PostPosted: Wed Aug 28, 2019 9:56 am    Post subject: Reply with quote

alex ph wrote:
What a coincidence, Ernst! Thank you for the link. I haven't seen this thread. Besides there is a thread on this forum about enlarger lenses at infinity that I equally ignored. Even though I never experimented an "awful" IQ with enlarger lenses at long distance close to infinity. But this might be because I have never got my hand on EL Nikkor...
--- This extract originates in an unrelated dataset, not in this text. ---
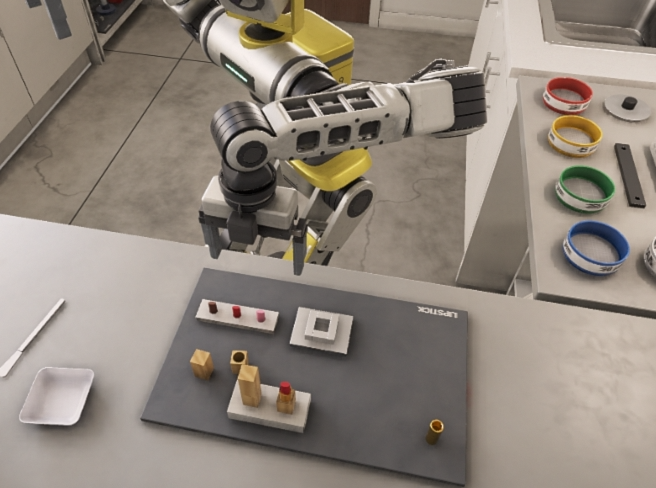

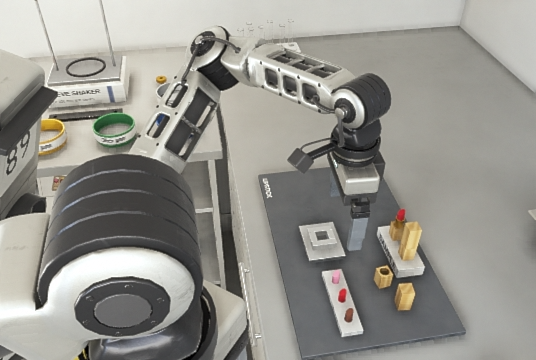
If I understand right your idea on dpreview forum, you suppose that recessing the front group may flatten the optical field of the lens. My experiment goes in the contrary direction: I unscrewed the front group, so that it goes further from the focal plane. Besides my result is not consistent, as the last test series testimony: putting the front group further turns the image quality better, i.e. closer to the "normal" glass position, other than unscrewing just slightly. Maybe to get a more consistent result I need simply to repeat the test a couple times more.


I did read that thread some days ago. Should have mentioned it.

Well it is more that I expect for Tessars and Triplets designed for close up distances that they might be improved for longer distances when the front element is brought closer to the other elements. In analogy to front cell focusing Tessars and Triplets. How much is needed might be found in front cell focusing lenses of similar focal length. Going by this discussion https://www.photo.net/discuss/threads/front-cell-focusing-optimal-distance-setting.58647/ front cell focusing lenses are designed that the optimal quality is reached at 40x the focal length, say for the Kodak Anastigmat Special 101mm 4.5 that I have at 4.04 meter, about 13.5 feet. So if I would use it in a unit focusing system with a separate helicoid, I better set the front cell at that distance first. Then focus a target at that distance and make several takes with minimal changes at the front cell + focusing to see what the best quality is. Fix front cell and check the lens at other distances.

That is the opposite thing of what you might do (and I have in mind for some enlarging lenses), find what changes at the front cell are needed to use it for longer distances like infinity. My bet is reducing the distance between aperture and the front cell. That may not be easy given the barrel design.

BTW the lens you have is a Heliar design, 5 elements, 3 groups, but related to the Tessar design.


PostPosted: Thu Aug 29, 2019 11:09 pm    Post subject: Reply with quote

Ernst, interesting information and reflections! I will experiment more with unscrewing, unfortunately not in the sense you suggest, as it requires lathe work on the barrel. If you do some experiments with your lenses, please share the results.

I remember having crossed some sources about this lens, some saying Heliar type, some others Tessar. In the final count I made a conclusion that it is most probably the Tessar one.